Вернулся царь в Петербург. Разговор со старичком из головы нейдет. Думал он, думал, да так ничего и не придумал, а посоветоваться не с кем, своим придворным он уже давно веры не давал, потому что стороною был наслышан о тех притеснениях, которые через них народ терпел.
Но имелся у царя один министр, который из гордости и надменности никогда не воровал, за что его все придворные ненавидели лютой ненавистью. Уж больно тяжел был характером, даже царь его сторонился. Но тут деваться некуда, пришлось царю к нему за советом идти.
Министр этот себя умнее всех на свете почитал. Вот он-то и надоумил царя забрать Ивана Дурака во дворец, чтобы тот при царе все время находился и тем самым от встречи с Ванькой Каином был бы сбережен. А то невдомек, что Ванька Каин давно уж в другом обличье при царском дворе отирается.

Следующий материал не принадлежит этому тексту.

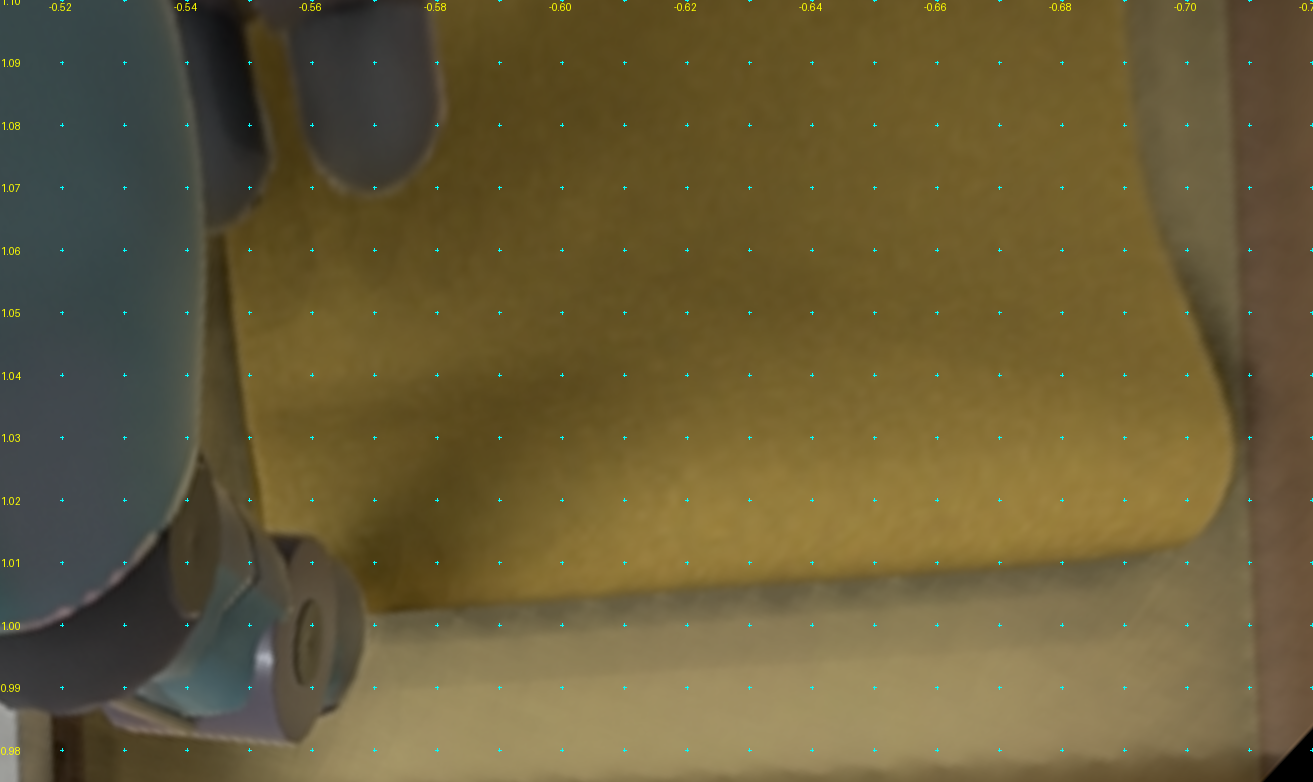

Привезли Ивана Дурака во дворец, приодели, так что от других придворных не отличить. Только не сообразили ему никакой должности определить, чина-звания. Но по первости всем, кроме вельможей да придворных, получились удобство и выгода, от которых во всем государстве единственно улучшение. Чуть что произойдет – придворные тут же царю доложат, а сами переврут так, чтобы им в выгоду, а народу – терпи. Но царь потихоньку пойдет к Ивану Дураку. Тот врать по своей простоте никак не может. Он всю правду царю и выложит. Царь придворным нагоняй устроит, так что три дня очухаться не могут, а народу через то полегка.